Por: Arturo Lozano Aguilar*

(España)

En 1954 Henri Michel y Olga Wormser publican un libro que venía a aumentar la por entonces muy escasa bibliografía sobre la historia de la deportación en Francia. Ambos autores eran en aquel momento directores del Comité d’Histoire de la Deuxième Guerre Mondiale y gran parte de sus energías las emplearon en rasgar el tupido velo que ocultaba un aspecto tan espinoso como la existencia de los campos de concentración en Francia. En su intento divulgativo, al que se sumó el Réseau du Souvenir, se apuntan dos logros especialmente significativos: la celebración anual del día de la deportación (el cuarto domingo de abril) con su correspondiente monumento a los deportados en el mismo centro de París y el encargo de un documental sobre la experiencia concentracionaria que sería Nuit et brouillard. El objetivo fue alcanzado con creces por el documental que rompió con el largo silencio que se había apoderado de las pantallas francesas. El film gozó de una difusión, tanto nacional como internacional, inusitada para un mediometraje documental, fue coronado por el premio Jean Vigo e, incluso hoy en día, sigue siendo considerado como uno de los textos audiovisuales más importantes sobre los campos de concentración.

El encargo de este trabajo recayó en Alain Resnais, un joven realizador y montador de cortometrajes de arte con gran reputación entre la crítica cinematográfica y cuyo nombre no era excesivamente grato a la censura. Podemos considerar que el tema no era del todo ajeno al realizador, pues en un trabajo anterior, Guernica (1950), ya había tratado el tema de la destrucción masiva de seres humanos. Pese a todo, Resnais no se sentía legitimado para hacer un mediometraje sobre una realidad tan trágica que no había padecido. Necesitaba un garante de autenticidad y exigió como condición indispensable la participación en el proyecto de Jean Cayrol. Sin duda la colaboración de Jean Cayrol estaba plenamente justificada tanto por su experiencia en el campo de concentración de Mauthausen, como por su poemario titulado Poèmes de la nuit et du brouillard publicado en 1946. Vemos, pues, cómo todo el trabajo es consciente, desde su inicio, de la magnitud del tema y se rodea de unas precauciones indispensables para no pervertir la verdad de las víctimas.

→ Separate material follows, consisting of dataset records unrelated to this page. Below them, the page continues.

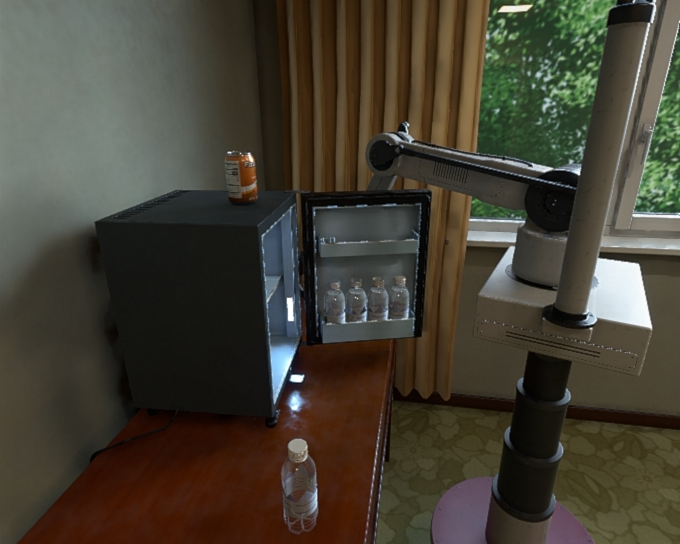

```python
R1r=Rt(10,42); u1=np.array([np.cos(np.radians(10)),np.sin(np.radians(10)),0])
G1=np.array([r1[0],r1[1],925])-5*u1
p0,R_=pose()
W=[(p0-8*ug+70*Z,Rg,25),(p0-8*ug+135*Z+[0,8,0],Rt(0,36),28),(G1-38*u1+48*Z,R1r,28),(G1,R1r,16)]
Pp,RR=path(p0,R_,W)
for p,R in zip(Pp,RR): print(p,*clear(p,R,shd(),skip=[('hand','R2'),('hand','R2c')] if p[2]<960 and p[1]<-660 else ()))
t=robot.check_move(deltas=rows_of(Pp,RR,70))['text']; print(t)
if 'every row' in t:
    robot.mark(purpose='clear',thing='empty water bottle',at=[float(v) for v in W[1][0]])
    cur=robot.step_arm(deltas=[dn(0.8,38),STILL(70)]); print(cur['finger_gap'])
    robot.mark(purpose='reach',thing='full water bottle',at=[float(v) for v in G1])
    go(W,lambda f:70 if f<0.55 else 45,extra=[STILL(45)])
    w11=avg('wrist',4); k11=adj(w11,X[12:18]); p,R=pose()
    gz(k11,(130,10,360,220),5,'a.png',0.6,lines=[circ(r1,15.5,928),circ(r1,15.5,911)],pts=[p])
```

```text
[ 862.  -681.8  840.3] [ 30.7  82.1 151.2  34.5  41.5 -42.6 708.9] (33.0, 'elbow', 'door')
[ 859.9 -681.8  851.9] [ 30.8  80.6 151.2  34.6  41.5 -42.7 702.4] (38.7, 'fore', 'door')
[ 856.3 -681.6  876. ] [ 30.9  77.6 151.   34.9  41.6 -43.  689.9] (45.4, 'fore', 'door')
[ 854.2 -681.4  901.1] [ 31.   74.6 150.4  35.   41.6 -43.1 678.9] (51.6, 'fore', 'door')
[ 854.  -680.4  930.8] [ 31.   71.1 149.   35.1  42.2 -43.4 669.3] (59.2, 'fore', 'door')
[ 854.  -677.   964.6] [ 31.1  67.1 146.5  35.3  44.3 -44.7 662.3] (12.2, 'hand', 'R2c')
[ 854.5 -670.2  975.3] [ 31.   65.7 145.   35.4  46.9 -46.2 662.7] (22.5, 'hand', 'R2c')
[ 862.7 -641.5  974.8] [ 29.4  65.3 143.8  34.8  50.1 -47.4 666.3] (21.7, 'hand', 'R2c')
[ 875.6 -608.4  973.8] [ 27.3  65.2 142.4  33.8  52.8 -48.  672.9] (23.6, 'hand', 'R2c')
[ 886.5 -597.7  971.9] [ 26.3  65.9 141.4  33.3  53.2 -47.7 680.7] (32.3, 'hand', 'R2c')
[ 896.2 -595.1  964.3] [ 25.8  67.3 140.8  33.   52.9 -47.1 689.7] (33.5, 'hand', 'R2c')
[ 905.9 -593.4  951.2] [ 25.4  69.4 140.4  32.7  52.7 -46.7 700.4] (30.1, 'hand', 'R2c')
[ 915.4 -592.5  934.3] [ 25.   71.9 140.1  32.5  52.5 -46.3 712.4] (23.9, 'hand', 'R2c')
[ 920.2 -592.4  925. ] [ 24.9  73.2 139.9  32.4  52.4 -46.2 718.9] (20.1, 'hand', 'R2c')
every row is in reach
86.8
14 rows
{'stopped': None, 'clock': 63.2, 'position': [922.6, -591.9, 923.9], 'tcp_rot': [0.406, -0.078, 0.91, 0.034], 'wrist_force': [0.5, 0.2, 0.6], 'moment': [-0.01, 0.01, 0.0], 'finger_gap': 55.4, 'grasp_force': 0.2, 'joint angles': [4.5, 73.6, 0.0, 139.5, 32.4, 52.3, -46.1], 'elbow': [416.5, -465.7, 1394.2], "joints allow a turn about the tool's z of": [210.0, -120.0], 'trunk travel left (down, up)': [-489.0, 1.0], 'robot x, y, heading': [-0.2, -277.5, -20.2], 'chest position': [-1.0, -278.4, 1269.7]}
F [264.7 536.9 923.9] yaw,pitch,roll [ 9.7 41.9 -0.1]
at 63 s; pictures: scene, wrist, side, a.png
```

Tras varios meses de documentación, en mayo de 1955 Resnais propone al productor Anatole Dauman la necesidad de alternar el material de archivo sobre la deportación con largos travellings en color del estado actual de los antiguos campos de concentración, Auschwitz y Maïdanek, situados en Polonia. Tras haber abandonado la primera orientación del trabajo, cuyo concepto central era el tremendo terror provocado por la estupidez o la locura, el proyecto se encamina hacia su versión definitiva. El cambio de óptica no es injustificado. En 1955 aparecen en Francia, como resultado del conflicto argelino, los campos de reagrupamiento que, si bien distaban mucho de los campos de concentración ideados por el régimen nacionalsocialista, empezaron a inquietar a importantes grupos de población. En el otro extremo de Europa, los desmentidos sobre el auténtico sentido de la misteriosa palabra Gulag en los que se afanaban los partidos comunistas de Occidente no conseguían desacreditar los persistentes rumores acerca de los campos de concentración estalinistas. Así pues, Nuit et brouillard se alejaba de una estrecha concepción centrada en un homenaje a las víctimas para aspirar a la generalidad de un dispositivo de alerta. El significado era doble: por una parte anclaba al espectador en su presente y le mantenía alejado de falsas identificaciones con las víctimas; por otra, el espectador no se sentía tan a salvo como para emitir un juicio condenatorio desde una posición privilegiada sobre las atrocidades de una época pasada. Esta era la función de una intertextualidad que ha quedado como uno de los gestos estereotipado del género cinematográfico de los campos de concentración. El texto de Jean Cayrol es explícito en intenciones:

C’est bien vain qu’à notre tour nous essayons d’en découvrir les restes(..). (..) nous qui feignons de croire que tout cela est d’un seul temps et d’un seul pays, nous qui n’entendons pas qu’on crie sans fin.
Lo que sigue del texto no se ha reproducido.